Data-driven Dynamics with Orbital Torus Imaging: A Flexible Model of the Vertical Phase Space of the Galaxy
arxiv(2024)
摘要
The vertical kinematics of stars near the Sun can be used to measure the
total mass distribution near the Galactic disk and to study out-of-equilibrium
dynamics. With contemporary stellar surveys, the tracers of vertical dynamics
are so numerous and so well measured that the shapes of underlying orbits are
almost directly visible in the data through element abundances or even stellar
density. These orbits can be used to infer a mass model for the Milky Way,
enabling constraints on the dark matter distribution in the inner galaxy. Here
we present a flexible model for foliating the vertical position-velocity phase
space with orbits, for use in data-driven studies of dynamics. The vertical
acceleration profile in the vicinity of the disk, along with the orbital
actions, angles, and frequencies for individual stars, can all be derived from
that orbit foliation. We show that this framework - "Orbital Torus Imaging"
(OTI) - is rigorously justified in the context of dynamical theory, and does a
good job of fitting orbits to simulated stellar abundance data with varying
degrees of realism.
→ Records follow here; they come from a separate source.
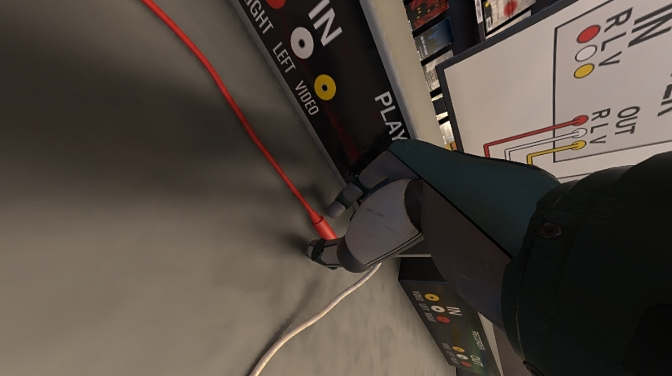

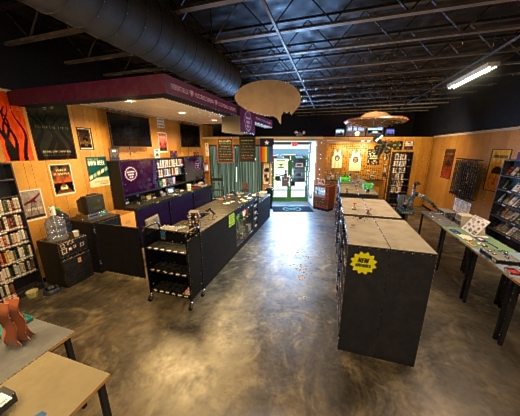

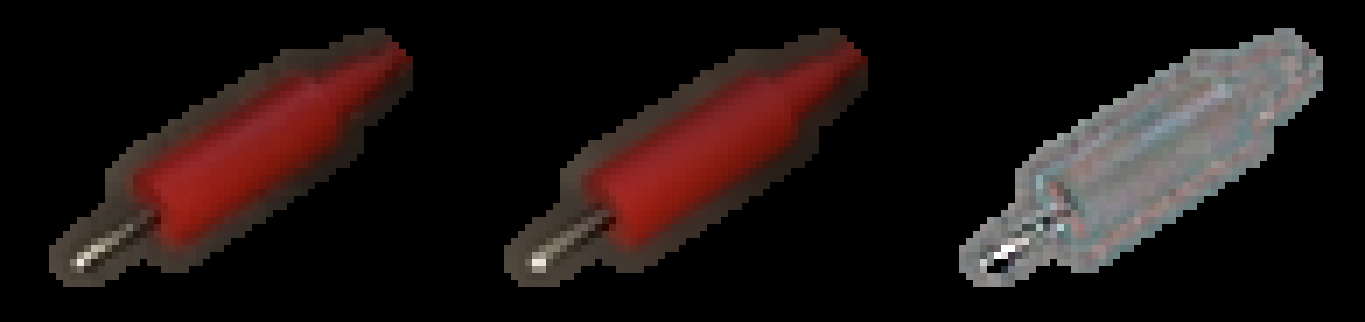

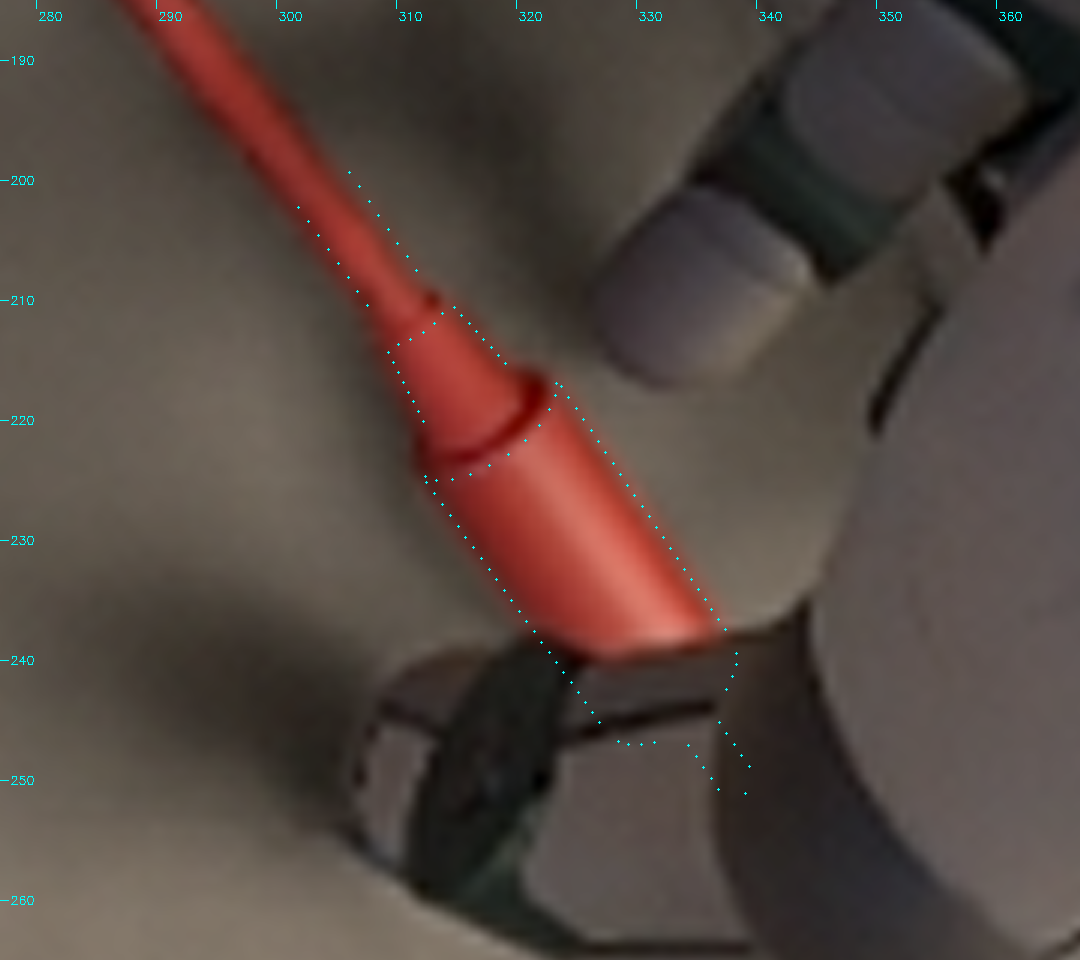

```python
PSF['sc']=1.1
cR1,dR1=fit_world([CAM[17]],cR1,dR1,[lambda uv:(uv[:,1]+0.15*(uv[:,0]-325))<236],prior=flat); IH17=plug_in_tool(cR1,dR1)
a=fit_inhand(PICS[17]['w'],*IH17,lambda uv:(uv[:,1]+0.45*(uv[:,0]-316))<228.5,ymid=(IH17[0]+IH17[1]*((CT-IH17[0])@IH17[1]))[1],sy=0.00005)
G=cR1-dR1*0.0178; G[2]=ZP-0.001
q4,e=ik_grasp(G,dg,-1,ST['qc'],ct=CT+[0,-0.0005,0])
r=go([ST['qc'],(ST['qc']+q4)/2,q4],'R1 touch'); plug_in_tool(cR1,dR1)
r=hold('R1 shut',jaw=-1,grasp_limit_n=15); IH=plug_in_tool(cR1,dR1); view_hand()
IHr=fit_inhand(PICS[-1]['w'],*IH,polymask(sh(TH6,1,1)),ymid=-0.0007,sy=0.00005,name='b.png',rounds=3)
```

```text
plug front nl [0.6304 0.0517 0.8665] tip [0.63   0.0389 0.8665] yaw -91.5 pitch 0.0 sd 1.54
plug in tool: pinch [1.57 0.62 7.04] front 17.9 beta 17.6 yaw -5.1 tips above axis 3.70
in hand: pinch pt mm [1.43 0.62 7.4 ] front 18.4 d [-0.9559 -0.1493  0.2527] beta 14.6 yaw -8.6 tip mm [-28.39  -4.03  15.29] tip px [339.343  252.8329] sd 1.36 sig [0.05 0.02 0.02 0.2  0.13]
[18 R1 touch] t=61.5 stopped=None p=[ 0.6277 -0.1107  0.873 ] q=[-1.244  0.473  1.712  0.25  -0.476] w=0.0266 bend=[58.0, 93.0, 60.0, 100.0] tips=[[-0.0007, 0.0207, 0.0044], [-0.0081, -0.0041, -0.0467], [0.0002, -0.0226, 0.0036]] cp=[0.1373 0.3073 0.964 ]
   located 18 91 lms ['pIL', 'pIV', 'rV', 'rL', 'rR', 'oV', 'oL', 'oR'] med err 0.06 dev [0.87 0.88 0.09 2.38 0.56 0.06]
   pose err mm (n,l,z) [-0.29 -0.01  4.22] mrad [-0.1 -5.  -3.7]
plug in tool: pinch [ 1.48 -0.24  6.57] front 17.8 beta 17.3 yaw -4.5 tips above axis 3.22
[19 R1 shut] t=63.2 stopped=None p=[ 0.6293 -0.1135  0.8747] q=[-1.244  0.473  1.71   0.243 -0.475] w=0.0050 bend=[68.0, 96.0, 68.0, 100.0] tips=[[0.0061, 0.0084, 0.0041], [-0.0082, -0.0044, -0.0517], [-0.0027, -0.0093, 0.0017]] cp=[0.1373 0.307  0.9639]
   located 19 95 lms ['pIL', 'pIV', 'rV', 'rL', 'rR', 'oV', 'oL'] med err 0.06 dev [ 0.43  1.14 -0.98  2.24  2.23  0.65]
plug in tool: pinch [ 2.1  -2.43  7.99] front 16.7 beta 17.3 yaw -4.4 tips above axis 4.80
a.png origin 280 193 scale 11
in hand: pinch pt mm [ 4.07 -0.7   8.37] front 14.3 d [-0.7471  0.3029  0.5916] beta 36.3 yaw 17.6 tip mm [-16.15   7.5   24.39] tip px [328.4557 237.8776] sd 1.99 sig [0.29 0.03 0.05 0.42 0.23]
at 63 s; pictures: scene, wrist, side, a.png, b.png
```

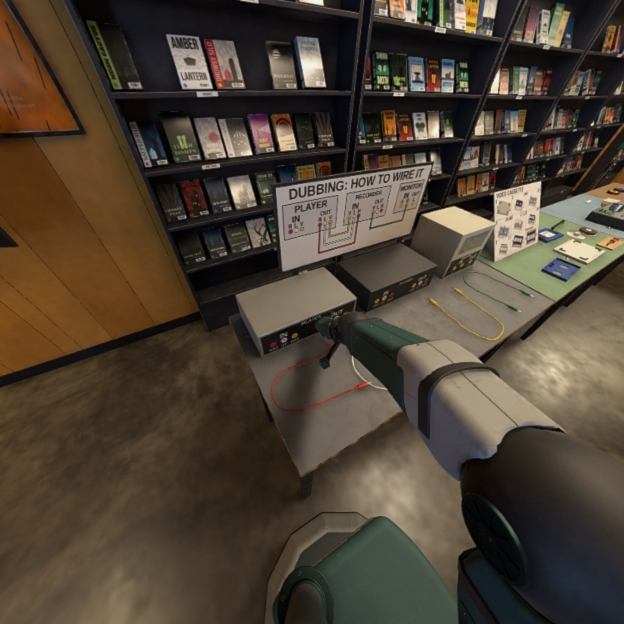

OTI (1) does not require a global model for the Milky Way
mass distribution, and (2) does not require detailed modeling of the selection
function of the input survey data. We discuss the approximations and
limitations of the OTI framework, which currently trades dynamical
interpretability for flexibility in representing the data in some regimes, and
which also presently separates the vertical and radial dynamics. We release an
open-source tool, torusimaging, to accompany this article.